WHAM! A new article published by the Chronicle of Higher Ed recounts some serious self-appraisal from the founder of Udacity, Sebastian Thrun. It seems that MOOCs work if you already have a degree or are among the demographic of highly self-motivated individuals that largely already have access  to higher education. This flies in the face of the hopes and dreams of those that saw visions of effective education to the uneducated, underprivileged masses that would be on par with expensive, “elitist”  traditional university-based education.
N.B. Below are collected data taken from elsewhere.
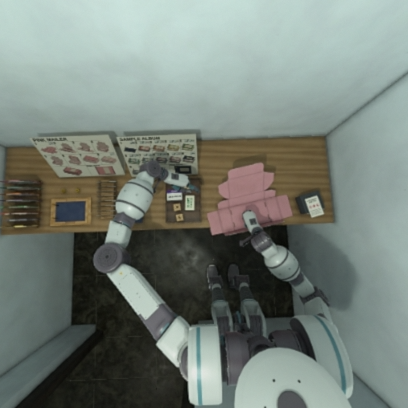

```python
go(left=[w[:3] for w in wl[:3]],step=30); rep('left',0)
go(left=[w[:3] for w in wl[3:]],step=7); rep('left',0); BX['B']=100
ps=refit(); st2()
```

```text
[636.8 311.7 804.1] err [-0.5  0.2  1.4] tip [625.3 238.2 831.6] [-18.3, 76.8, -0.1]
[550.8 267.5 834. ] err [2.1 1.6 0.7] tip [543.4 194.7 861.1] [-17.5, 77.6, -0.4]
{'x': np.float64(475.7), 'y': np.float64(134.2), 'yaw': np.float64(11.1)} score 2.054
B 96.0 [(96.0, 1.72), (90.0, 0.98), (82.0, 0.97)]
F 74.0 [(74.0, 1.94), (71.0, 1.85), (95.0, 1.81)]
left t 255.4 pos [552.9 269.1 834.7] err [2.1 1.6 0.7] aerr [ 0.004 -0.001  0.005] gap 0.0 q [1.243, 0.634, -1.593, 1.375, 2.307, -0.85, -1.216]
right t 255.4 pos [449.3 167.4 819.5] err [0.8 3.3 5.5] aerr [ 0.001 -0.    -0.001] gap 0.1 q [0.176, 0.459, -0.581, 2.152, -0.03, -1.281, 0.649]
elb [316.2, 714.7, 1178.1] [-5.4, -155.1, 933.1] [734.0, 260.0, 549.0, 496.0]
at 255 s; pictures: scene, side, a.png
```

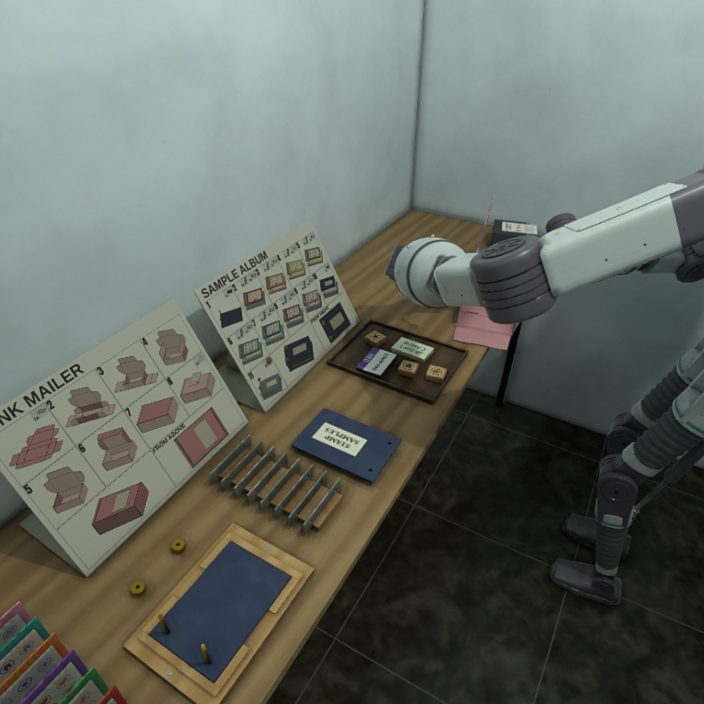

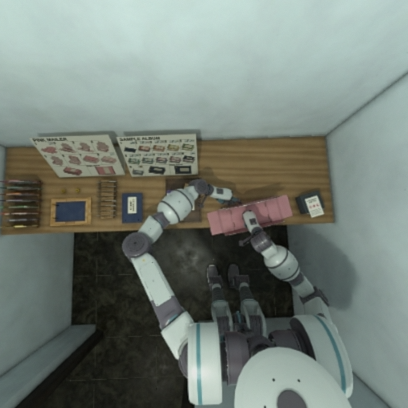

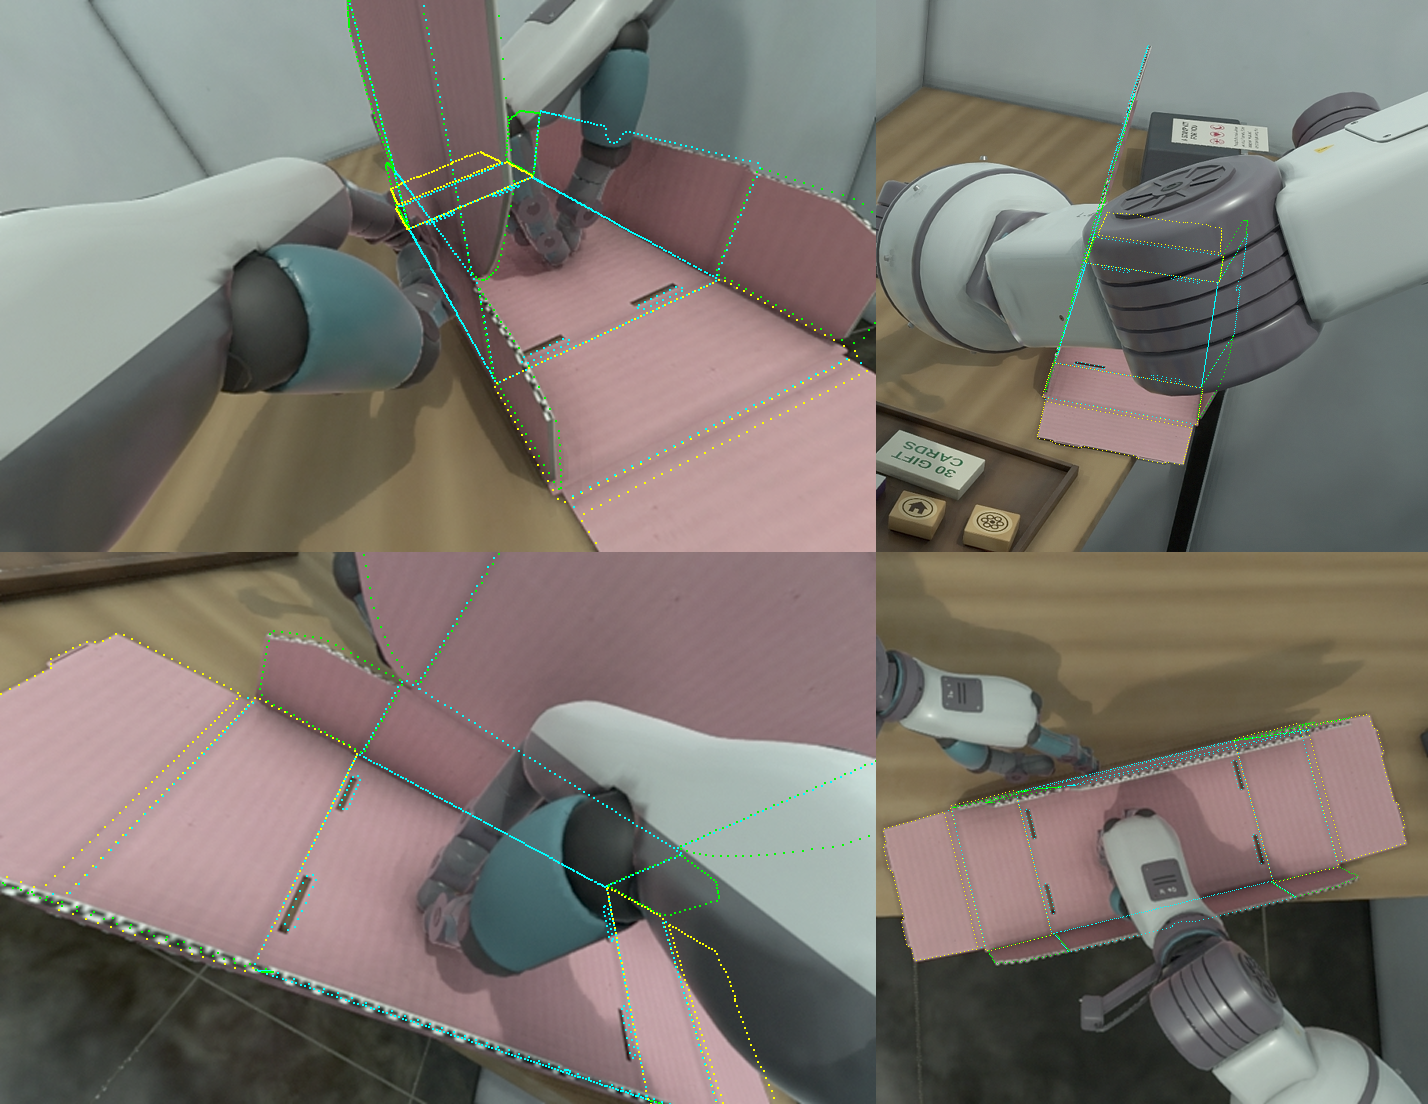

The motivation variable makes perfect sense to me. MOOCs are self-paced and self-policing, so a learner with low motivation is probably not going to complete the course. Motivation is also, not surprisingly, a key variable of success in traditional education, which begs the question. Are students successful in educational pursuits because they are highly motivated, or are they highly motivated because they are successful? If the latter, what if success is only possible for those with means and access to traditional education? Educational inequity is a condition that the MOOC was supposed to remedy. MOOCs were supposed to be the answer to the “oppressive” higher education system. MOOCs were an egalitarian society of learning where everyone, regardless of means, would have an equal opportunity. And so they have. And yet, those that would be (or are) successful in traditional higher education have better outcomes in MOOCs.

I, for one, believe that highly motivated people have good outcomes because they are highly motivated. That is, high motivation is causal for success (but not completely). If this is true, MOOCs have potential to supplement the instructional methods we use to educate our students, but they will not be able to motivate the unmotivated. In this regard, we should view MOOCs for what they are, not what we wish them to be.